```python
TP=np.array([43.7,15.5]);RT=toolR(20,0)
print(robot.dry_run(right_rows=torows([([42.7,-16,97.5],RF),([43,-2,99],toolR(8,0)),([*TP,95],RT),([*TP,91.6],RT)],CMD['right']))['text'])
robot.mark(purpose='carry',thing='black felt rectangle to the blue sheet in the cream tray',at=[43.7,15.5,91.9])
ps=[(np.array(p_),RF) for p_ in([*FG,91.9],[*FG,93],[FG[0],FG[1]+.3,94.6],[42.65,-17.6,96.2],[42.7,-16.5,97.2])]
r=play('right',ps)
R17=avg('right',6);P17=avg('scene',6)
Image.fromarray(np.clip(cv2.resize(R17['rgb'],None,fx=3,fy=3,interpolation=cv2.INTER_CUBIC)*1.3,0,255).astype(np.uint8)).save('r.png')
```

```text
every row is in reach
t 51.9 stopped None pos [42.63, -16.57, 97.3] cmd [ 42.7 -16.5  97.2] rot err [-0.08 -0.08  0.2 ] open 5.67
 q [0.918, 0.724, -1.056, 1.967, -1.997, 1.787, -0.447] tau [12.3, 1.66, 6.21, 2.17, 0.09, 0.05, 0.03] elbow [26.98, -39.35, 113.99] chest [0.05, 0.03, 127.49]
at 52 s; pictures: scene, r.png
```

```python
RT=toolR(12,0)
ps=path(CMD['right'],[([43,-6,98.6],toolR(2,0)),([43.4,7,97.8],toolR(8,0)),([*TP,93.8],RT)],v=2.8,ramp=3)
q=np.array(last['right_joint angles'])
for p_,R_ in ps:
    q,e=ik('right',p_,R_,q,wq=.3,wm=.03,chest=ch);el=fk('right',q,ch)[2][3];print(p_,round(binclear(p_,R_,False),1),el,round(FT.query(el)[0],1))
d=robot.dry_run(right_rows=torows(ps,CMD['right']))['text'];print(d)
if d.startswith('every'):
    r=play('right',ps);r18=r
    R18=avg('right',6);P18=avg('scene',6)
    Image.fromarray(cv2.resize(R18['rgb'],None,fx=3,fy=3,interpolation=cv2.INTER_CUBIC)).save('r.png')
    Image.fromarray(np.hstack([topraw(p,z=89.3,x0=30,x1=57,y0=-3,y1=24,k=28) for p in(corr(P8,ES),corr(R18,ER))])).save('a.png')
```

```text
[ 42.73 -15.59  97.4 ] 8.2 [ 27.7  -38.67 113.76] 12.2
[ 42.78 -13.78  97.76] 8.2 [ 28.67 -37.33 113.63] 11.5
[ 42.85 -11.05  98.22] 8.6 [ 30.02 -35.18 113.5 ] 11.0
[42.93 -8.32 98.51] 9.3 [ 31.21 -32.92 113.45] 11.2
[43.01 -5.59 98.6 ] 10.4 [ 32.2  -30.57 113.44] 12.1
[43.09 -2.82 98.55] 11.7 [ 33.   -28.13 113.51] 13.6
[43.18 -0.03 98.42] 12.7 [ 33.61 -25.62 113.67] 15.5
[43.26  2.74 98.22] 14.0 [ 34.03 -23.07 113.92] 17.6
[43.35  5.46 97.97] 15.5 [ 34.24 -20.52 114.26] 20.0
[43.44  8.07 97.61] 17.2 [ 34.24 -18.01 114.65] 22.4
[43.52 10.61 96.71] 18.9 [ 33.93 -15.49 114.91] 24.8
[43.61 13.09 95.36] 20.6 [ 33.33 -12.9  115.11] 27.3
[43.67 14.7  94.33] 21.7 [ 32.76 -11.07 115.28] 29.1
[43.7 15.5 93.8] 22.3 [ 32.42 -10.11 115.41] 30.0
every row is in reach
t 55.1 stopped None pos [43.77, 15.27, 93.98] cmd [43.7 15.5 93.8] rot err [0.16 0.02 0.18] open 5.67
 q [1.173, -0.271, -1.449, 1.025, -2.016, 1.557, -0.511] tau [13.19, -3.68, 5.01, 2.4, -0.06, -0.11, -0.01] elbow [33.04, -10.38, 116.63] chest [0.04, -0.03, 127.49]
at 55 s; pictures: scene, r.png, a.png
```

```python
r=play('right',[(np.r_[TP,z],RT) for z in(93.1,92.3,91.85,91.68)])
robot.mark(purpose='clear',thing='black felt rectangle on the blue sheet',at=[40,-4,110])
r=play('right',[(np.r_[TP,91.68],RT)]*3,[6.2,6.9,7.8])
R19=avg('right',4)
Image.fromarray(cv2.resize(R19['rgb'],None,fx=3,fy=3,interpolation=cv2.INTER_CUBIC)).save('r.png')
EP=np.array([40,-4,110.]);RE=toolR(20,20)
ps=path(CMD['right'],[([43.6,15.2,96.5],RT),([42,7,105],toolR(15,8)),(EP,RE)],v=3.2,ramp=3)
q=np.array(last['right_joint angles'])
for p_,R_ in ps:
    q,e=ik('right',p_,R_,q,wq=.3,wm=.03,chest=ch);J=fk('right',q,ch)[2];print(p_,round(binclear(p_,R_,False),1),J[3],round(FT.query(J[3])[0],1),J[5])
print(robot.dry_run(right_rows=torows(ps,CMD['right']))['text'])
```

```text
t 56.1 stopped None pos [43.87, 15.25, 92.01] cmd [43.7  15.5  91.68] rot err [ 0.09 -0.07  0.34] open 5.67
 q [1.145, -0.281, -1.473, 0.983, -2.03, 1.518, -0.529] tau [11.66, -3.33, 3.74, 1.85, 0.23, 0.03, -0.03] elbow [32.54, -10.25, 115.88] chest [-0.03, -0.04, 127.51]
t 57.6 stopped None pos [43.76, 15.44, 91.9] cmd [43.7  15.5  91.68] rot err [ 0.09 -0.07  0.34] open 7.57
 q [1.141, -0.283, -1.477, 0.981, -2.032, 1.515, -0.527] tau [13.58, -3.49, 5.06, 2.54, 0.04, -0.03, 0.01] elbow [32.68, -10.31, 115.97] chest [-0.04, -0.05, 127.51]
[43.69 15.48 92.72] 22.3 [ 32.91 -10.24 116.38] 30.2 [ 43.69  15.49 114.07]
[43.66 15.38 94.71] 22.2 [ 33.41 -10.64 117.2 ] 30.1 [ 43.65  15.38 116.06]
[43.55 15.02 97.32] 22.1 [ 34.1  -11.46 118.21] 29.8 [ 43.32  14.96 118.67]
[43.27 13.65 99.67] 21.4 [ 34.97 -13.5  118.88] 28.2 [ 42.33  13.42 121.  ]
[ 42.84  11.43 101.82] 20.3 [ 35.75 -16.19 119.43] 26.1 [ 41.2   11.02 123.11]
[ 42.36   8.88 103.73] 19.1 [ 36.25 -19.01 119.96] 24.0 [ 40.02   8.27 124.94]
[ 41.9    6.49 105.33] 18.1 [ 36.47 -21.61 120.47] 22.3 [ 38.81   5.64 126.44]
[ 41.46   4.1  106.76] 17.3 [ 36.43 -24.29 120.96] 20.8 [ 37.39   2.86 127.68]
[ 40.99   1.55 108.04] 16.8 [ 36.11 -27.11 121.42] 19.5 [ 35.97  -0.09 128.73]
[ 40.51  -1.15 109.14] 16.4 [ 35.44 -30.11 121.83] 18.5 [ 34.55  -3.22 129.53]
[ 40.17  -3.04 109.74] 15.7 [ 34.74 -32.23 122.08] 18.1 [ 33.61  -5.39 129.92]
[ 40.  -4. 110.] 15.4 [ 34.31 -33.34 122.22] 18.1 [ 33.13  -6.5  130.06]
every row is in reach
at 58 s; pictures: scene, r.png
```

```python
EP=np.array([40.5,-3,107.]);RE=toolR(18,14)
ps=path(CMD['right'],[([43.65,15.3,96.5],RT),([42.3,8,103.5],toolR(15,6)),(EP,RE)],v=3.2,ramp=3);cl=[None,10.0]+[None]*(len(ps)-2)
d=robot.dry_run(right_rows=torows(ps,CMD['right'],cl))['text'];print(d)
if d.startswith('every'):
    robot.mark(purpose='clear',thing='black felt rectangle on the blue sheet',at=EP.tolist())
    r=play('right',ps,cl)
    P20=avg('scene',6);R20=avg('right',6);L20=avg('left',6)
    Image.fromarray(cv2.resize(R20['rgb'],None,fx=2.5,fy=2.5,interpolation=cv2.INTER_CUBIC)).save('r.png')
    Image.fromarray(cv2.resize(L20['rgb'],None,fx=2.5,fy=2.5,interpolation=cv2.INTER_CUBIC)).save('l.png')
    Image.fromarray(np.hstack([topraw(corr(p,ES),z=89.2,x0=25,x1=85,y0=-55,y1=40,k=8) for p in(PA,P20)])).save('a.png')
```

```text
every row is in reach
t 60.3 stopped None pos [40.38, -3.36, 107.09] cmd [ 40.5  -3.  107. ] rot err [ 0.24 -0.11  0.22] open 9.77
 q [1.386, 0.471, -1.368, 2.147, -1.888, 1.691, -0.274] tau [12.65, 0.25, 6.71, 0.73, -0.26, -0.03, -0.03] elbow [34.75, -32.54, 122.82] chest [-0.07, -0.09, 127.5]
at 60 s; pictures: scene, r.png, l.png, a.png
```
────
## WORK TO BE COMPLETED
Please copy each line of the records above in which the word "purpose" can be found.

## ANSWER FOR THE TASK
robot.mark(purpose='carry',thing='black felt rectangle to the blue sheet in the cream tray',at=[43.7,15.5,91.9])
robot.mark(purpose='clear',thing='black felt rectangle on the blue sheet',at=[40,-4,110])
    robot.mark(purpose='clear',thing='black felt rectangle on the blue sheet',at=EP.tolist())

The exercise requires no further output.